Here’s a reality check: It’s not practical to move from one point to the other. Your adjustment time can take longer than others’. It depends on the emotional upheaval leading up to the split. Don’t expect a smooth transition to happen overnight. Pace yourself. Get your mental health in check before you make any sudden movements back down a familiar street.

So how do you shift from ex to friend? Admitting culpability is the number-one way of speeding up that process significantly. Healing, letting go, and realising that it just wasn’t meant to be is another. Once you’ve crossed that threshold, then you can embark on a new path to friendship.

ExEs and Boundaries

What happens when your ex moves on and you’re still a special friend in his or her life? Now that’s a tricky one. There’s no real answer for that. Couples have opted to lie all together by omitting the fact that this specific friend is, in fact, an ex. Opening up that portal and sharing that kind of background information can be intimidating to a new love.

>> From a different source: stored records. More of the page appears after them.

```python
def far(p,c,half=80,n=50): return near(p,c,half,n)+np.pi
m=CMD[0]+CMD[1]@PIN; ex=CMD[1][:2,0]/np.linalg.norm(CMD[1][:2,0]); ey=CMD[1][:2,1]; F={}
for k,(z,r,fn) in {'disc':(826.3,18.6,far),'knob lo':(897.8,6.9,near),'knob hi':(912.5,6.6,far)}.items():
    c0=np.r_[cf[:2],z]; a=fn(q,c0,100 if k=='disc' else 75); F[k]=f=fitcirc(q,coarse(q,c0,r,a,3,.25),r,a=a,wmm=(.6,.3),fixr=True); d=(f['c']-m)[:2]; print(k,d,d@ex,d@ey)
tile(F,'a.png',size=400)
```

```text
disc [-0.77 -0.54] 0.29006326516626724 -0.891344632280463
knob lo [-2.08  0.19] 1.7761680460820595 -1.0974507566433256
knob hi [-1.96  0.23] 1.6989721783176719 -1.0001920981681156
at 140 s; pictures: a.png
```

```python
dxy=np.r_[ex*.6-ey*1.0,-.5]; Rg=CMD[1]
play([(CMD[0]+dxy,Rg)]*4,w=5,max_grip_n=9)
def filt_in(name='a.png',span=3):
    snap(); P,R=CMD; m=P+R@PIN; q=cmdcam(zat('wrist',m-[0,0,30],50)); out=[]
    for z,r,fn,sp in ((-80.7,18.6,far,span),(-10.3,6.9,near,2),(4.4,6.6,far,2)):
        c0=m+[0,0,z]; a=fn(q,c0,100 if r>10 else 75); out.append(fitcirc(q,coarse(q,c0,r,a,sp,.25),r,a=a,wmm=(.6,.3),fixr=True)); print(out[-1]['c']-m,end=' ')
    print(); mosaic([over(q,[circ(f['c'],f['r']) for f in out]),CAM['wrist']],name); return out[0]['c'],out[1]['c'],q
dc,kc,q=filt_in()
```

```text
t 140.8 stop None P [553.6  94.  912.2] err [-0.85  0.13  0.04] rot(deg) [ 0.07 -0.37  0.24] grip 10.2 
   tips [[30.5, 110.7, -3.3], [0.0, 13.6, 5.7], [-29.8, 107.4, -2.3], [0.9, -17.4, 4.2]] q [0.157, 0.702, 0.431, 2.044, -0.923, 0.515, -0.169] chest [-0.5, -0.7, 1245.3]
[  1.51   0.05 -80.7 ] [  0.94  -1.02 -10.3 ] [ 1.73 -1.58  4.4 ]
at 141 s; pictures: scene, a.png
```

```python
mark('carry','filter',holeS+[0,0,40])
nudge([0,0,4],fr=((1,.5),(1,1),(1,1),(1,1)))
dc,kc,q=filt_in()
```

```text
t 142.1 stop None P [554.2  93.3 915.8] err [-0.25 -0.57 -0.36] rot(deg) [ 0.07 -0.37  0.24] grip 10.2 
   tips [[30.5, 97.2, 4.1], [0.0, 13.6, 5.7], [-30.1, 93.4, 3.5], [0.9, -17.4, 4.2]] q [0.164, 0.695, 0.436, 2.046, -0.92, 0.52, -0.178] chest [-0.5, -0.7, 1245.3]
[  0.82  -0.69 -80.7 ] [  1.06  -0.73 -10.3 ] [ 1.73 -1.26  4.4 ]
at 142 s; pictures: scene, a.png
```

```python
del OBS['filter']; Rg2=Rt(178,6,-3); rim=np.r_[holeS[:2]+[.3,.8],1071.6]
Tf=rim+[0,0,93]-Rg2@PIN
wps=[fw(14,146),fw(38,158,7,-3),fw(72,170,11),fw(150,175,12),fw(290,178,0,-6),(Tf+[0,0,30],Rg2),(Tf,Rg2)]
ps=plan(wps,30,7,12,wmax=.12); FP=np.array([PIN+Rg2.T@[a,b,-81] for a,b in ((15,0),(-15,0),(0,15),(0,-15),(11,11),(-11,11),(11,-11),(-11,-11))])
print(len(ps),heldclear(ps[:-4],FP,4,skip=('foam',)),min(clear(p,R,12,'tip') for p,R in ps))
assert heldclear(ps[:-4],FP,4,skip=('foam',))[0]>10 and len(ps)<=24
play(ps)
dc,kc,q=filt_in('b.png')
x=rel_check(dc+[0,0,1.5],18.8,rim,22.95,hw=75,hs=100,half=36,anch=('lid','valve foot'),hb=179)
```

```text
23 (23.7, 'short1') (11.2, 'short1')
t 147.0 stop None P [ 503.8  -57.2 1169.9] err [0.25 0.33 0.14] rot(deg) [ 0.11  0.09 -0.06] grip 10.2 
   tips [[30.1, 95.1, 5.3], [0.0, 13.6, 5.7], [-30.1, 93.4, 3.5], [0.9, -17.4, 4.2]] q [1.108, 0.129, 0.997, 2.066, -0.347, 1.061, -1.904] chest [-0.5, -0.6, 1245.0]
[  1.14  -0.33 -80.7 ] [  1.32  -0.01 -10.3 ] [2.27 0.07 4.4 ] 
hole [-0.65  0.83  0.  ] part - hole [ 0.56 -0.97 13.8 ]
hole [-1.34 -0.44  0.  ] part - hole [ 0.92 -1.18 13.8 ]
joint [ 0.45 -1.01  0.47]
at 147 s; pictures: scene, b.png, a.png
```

There’s also the option of being completely transparent with your new significant other, confessing that even though that relationship is over, your ex stills plays a vital role in your life. And it can become beneficial to the new union, because the other half can gather intel. Some new partners actually grow to form friendships with those exes and even place the ex’s name on the wedding guest list.

Many people find that they make better friends than partners. You tend to appreciate people more in retrospect; once you take out all the emotions, you can focus on the good. And you’re also able to just tell it like it is because of the history you share. A relationship that evolves from romance to another chance, as friends, can become much deeper and long-lasting.

So, after a break-up, just breeze out for a bit and see where life takes you. But don’t knock staying friends until you’ve tried it.